Vor gut 10 Jahren sah ich in einem Supermarkt, der auch die Gastronomie belieferte, ein riesiges Regal mit Kilo-Tüten Glutamat und machte mir so meine Gedanken. Heute ist das Glutamat der Prügelknabe, wobei das Bisschen in einer Tütensuppe – gemessen an den Einsatzmengen andernorts – kaum zu Buche schlägt. Sicher, man braucht es eigentlich nicht und es kann in höheren Dosen für empfindliche Konsumenten, besonders solche mit einer defekten Blut-Hirn-Schranke, unangenehm bis toxisch wirken.

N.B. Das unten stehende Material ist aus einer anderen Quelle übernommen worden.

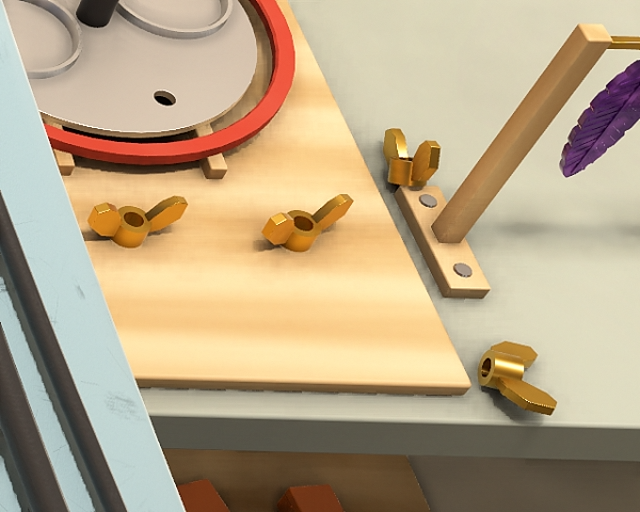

Die Ernährungswirtschaft, entsprechend gescholten, setzte ersatzweise Hefeextrakt ein und bekommt jetzt auch dafür Prügel. Selbst in Anzeigen von Bioprodukten wird heute beteuert, dass kein Hefeextrakt (mehr) enthalten sei. So ist das Produkt, das meine bio-orientierte Großtante schon in den 1950er Jahren aus dem Reformhaus für unsere Vitamin-B-Versorgung immer mitgebracht hatte, in Misskredit geraten. Ich meine zu Unrecht, enthält doch Hefeextrakt mit ca. 10 % weniger Glutamat als andere Quellen, z. B. Getreide- (bis 40 %) oder Milchproteine (25 %) – wenngleich es in letzteren weitgehend in Proteinbindung oder teilweise als Glutamin vorliegt und damit langsamer verfügbar ist. Tomaten enthalten 140 mg freies Glutamat, eine Tütensuppe mit Hefeextrakt < 20 mg pro Portion.

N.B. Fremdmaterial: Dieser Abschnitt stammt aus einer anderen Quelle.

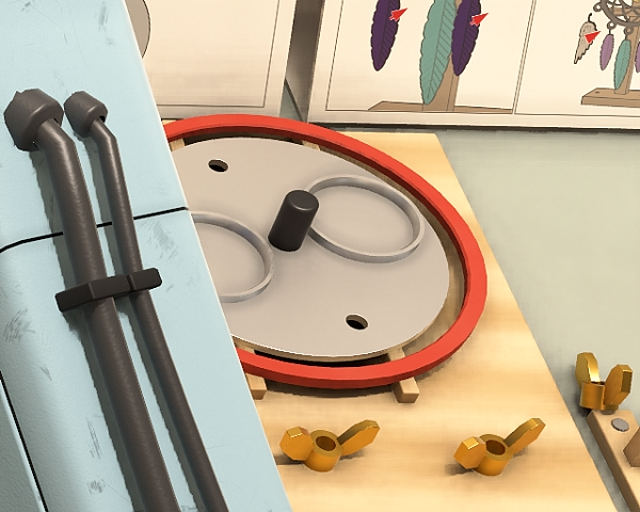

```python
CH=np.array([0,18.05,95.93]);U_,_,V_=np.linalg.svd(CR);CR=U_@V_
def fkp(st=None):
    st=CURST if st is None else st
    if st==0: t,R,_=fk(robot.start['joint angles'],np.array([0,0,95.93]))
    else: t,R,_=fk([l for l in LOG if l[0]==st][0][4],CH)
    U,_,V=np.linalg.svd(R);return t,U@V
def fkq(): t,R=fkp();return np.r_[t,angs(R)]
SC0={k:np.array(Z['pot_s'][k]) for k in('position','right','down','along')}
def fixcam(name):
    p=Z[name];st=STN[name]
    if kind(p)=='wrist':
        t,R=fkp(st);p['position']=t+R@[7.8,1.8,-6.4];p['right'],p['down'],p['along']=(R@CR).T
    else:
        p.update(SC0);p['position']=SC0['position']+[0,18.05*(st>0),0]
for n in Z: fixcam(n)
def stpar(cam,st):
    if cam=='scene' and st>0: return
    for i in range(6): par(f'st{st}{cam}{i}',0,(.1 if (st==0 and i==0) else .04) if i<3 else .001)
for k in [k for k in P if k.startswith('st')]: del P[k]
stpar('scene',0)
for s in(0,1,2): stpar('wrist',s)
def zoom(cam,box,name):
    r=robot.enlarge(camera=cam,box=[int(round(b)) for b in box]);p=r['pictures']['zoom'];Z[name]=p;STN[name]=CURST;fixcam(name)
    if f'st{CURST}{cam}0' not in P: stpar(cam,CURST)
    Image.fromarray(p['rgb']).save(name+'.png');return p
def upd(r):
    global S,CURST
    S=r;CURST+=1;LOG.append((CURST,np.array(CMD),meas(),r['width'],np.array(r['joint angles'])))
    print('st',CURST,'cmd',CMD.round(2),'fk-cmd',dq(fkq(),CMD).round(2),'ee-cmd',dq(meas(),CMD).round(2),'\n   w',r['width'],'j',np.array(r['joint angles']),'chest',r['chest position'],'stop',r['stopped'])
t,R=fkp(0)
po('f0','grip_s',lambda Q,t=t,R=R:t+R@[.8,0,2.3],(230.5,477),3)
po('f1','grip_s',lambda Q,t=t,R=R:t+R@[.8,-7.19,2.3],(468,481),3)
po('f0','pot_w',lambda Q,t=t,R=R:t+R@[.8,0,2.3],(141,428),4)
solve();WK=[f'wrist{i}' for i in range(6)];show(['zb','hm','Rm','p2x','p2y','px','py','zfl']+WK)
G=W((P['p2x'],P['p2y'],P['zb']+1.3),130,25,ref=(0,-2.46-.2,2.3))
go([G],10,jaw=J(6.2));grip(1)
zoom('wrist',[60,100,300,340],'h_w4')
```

Allerdings enthält Hefeextrakt zusätzlich etwa je 1–1,5 % Inosinmonophosphat bzw. Guanosinmonophosphat – beide ebenfalls Geschmacksverstärker. Davon ist allerdings nie die Rede. Mein oben erwähnter Vorbehalt trifft sie jedoch gleichfalls. Der Hauptgrund des Einsatzes von Hefeextrakt dürfte jedoch der typische und angenehme Eigengeschmack sein, der Hefeextrakt schon früher zum (manchmal besseren) Ersatz von Fleischextrakt werden ließ.
Was mich an der Sache stört, ist, wie undifferenziert man heute auch im Ernährungsbereich „in der Gegend herum schießt“ und dabei wichtigere andere Probleme übersieht.
In diesem Sinne – bleiben Sie bewusst kritisch.